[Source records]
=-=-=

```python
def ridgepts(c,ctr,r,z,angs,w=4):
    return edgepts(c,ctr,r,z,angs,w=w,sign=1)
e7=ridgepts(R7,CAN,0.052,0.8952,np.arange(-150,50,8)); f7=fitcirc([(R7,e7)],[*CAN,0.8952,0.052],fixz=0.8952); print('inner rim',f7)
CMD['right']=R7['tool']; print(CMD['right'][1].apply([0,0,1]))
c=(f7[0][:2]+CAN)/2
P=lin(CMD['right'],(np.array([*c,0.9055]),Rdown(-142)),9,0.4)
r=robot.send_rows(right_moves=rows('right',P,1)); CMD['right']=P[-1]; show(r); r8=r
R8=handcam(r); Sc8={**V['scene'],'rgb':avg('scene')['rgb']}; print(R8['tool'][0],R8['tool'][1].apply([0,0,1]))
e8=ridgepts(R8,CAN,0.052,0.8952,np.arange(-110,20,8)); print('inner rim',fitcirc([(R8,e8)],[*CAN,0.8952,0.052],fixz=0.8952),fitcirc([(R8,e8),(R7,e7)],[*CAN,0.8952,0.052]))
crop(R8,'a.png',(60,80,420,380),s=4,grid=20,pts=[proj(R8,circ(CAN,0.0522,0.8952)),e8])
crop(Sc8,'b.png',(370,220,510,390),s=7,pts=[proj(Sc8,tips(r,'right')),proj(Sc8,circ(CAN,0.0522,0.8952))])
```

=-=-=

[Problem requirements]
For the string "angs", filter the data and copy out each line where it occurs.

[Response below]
def ridgepts(c,ctr,r,z,angs,w=4):
    return edgepts(c,ctr,r,z,angs,w=w,sign=1)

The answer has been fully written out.